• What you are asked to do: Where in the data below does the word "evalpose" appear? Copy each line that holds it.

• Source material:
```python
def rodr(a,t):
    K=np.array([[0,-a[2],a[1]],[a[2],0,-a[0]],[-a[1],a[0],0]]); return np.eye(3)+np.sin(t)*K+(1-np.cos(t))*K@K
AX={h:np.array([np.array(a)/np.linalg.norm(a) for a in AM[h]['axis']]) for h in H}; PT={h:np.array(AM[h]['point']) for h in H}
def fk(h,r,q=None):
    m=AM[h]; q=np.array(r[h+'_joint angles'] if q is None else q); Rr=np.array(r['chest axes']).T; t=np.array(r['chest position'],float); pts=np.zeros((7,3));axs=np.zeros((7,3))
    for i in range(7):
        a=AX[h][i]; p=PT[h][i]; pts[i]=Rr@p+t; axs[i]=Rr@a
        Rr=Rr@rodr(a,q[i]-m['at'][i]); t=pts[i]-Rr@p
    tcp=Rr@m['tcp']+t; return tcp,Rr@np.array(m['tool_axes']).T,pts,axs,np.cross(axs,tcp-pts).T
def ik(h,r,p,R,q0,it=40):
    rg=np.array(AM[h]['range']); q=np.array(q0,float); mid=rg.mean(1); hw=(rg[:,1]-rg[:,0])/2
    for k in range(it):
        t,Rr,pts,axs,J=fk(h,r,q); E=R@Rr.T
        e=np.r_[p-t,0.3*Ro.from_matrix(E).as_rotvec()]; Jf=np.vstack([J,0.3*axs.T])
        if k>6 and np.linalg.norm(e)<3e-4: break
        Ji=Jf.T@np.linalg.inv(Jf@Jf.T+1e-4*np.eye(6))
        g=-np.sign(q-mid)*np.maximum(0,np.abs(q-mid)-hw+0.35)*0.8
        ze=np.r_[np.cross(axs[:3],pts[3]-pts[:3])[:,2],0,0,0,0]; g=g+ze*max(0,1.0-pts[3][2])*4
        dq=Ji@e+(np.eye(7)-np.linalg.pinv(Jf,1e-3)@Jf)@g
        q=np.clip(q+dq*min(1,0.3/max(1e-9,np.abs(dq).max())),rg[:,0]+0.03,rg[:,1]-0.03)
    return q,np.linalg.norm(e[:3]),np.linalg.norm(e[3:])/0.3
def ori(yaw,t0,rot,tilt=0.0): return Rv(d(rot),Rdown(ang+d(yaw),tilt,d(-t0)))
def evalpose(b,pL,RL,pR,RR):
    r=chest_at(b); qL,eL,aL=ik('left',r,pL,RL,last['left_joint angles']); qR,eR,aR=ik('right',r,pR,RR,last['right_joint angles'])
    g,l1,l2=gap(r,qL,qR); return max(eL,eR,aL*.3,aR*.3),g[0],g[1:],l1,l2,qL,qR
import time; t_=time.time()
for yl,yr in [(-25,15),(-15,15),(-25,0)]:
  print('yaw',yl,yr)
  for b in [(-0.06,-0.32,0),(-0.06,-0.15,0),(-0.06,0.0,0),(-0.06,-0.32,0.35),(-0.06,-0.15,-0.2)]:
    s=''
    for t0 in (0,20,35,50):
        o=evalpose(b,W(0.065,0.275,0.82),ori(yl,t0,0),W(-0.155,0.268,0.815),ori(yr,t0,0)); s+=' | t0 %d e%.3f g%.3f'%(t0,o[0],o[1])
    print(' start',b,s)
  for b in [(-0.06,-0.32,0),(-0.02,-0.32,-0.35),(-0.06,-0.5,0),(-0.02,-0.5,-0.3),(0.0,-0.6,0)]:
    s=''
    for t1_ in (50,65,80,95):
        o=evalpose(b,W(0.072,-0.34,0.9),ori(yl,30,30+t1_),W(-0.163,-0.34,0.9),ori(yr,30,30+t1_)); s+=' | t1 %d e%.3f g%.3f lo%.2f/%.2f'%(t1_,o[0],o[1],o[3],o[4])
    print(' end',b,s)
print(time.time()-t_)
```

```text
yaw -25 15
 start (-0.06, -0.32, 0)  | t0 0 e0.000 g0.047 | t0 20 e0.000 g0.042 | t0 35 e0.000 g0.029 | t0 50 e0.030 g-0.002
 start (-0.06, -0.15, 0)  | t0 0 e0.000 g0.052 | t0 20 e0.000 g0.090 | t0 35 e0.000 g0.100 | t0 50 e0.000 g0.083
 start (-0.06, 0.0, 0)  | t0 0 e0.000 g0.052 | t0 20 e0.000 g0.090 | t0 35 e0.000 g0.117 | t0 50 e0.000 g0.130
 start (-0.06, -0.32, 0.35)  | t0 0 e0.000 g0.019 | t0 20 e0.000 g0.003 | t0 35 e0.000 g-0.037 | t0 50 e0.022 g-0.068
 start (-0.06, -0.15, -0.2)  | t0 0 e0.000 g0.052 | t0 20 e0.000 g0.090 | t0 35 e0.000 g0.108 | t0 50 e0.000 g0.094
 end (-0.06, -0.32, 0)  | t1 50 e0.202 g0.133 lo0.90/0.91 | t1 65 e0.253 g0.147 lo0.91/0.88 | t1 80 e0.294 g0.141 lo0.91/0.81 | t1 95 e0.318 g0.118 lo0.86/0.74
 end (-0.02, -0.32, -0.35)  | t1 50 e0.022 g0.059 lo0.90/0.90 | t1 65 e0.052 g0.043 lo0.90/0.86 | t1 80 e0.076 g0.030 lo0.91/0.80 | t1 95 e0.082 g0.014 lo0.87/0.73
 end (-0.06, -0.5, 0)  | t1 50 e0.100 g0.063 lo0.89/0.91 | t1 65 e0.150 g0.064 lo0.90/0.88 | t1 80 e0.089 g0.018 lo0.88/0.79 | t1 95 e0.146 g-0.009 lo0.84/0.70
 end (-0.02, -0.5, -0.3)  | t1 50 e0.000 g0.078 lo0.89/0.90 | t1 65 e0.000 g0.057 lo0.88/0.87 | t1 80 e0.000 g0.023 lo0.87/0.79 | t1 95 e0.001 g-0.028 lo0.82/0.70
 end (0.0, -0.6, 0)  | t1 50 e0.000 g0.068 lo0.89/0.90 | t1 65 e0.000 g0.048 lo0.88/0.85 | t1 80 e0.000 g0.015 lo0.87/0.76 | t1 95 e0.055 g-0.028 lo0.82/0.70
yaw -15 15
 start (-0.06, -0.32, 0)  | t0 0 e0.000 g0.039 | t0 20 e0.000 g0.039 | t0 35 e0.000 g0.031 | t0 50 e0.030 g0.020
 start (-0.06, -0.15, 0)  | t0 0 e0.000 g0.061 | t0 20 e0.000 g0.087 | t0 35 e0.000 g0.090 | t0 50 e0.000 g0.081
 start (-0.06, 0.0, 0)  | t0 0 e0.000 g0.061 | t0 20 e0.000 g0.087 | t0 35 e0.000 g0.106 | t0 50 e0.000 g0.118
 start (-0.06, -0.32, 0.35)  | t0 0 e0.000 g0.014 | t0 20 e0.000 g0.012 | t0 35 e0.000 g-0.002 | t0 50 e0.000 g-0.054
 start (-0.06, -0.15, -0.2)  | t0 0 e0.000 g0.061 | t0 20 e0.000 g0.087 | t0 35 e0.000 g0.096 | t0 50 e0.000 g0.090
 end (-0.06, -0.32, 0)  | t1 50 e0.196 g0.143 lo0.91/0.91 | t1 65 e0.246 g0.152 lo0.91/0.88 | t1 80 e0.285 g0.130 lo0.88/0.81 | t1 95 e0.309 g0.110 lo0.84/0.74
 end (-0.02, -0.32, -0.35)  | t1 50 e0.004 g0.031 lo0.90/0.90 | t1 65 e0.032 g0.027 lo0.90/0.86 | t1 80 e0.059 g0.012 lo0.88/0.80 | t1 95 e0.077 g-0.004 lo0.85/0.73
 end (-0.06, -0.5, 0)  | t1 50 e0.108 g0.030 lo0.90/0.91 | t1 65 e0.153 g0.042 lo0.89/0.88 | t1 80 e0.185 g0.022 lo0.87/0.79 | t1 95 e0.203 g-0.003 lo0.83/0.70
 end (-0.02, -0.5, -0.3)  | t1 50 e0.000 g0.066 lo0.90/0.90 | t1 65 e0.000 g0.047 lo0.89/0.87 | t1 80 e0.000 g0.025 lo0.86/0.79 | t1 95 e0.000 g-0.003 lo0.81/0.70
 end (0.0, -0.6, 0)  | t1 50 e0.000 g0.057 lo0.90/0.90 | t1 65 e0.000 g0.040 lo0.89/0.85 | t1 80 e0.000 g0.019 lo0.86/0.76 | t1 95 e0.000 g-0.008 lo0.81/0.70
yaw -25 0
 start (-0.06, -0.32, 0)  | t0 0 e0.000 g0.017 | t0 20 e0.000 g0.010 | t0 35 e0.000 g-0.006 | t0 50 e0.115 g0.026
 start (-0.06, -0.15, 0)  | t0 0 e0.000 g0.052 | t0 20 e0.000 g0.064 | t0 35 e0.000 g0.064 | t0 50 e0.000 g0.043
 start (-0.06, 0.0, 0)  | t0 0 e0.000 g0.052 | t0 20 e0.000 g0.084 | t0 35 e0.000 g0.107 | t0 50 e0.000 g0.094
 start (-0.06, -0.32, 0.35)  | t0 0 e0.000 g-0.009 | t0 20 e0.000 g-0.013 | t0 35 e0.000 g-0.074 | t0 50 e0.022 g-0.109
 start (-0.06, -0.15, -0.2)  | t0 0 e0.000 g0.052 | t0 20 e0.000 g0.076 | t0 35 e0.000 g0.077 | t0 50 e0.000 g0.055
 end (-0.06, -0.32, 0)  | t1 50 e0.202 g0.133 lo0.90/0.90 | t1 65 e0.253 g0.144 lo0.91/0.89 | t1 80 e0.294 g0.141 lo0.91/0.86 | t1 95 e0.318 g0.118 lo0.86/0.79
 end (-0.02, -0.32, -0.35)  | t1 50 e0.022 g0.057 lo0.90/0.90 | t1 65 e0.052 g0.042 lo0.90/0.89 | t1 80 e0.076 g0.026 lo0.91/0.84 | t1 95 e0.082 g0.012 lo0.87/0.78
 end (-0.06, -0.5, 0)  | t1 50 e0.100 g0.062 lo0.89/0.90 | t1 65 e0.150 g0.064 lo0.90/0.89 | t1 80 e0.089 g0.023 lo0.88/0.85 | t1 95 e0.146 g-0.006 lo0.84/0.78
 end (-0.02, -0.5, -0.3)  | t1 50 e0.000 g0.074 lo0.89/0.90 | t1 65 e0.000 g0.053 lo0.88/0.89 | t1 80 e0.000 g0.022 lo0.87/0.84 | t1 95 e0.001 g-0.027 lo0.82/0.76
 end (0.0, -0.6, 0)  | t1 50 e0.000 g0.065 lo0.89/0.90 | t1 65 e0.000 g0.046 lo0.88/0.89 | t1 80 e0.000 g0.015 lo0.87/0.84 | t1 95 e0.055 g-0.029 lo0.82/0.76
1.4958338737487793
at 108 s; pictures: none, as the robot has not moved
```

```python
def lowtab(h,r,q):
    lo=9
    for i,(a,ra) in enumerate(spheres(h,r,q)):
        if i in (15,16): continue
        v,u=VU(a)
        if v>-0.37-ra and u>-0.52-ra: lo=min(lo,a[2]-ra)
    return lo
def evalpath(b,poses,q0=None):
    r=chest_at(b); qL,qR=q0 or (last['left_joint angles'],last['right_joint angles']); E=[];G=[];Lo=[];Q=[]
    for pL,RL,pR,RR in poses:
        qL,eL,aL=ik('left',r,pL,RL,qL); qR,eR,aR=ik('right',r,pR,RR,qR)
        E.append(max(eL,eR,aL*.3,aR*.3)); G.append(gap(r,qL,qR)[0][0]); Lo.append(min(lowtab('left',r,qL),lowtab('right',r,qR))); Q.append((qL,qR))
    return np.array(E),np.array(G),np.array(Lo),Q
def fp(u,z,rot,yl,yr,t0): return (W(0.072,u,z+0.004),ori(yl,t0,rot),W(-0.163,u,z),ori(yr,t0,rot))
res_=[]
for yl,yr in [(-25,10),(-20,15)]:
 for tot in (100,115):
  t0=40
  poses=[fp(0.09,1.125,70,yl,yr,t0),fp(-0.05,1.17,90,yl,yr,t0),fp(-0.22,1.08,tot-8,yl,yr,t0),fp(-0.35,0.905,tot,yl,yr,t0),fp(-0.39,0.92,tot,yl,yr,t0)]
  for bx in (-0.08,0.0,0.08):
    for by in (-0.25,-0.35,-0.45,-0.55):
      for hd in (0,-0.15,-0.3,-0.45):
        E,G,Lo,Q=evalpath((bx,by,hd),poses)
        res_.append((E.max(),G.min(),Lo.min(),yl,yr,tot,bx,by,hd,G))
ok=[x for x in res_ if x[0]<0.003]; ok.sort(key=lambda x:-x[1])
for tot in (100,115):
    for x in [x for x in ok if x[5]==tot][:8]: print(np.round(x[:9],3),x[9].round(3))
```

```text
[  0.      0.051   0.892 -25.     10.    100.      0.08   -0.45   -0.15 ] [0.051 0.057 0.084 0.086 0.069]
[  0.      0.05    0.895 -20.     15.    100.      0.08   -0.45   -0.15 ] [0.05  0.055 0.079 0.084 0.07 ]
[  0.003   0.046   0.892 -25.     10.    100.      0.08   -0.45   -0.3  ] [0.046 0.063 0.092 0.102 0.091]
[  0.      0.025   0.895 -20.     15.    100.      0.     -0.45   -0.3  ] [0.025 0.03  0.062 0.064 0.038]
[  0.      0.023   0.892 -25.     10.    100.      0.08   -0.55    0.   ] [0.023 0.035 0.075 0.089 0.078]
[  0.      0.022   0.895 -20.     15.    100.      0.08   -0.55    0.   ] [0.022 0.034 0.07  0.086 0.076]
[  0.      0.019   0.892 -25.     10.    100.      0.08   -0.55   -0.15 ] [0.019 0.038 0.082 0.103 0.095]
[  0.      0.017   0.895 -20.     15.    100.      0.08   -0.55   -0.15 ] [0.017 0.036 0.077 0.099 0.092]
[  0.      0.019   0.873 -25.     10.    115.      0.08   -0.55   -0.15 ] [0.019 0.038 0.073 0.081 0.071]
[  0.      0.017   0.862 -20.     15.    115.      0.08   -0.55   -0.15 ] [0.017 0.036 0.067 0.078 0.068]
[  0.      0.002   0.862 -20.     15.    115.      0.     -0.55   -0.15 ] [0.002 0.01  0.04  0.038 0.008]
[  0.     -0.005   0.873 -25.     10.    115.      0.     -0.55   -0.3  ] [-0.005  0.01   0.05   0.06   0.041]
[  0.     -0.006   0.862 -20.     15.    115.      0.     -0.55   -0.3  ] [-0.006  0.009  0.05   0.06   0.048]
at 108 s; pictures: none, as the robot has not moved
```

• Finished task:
def evalpose(b,pL,RL,pR,RR):
        o=evalpose(b,W(0.065,0.275,0.82),ori(yl,t0,0),W(-0.155,0.268,0.815),ori(yr,t0,0)); s+=' | t0 %d e%.3f g%.3f'%(t0,o[0],o[1])
        o=evalpose(b,W(0.072,-0.34,0.9),ori(yl,30,30+t1_),W(-0.163,-0.34,0.9),ori(yr,30,30+t1_)); s+=' | t1 %d e%.3f g%.3f lo%.2f/%.2f'%(t1_,o[0],o[1],o[3],o[4])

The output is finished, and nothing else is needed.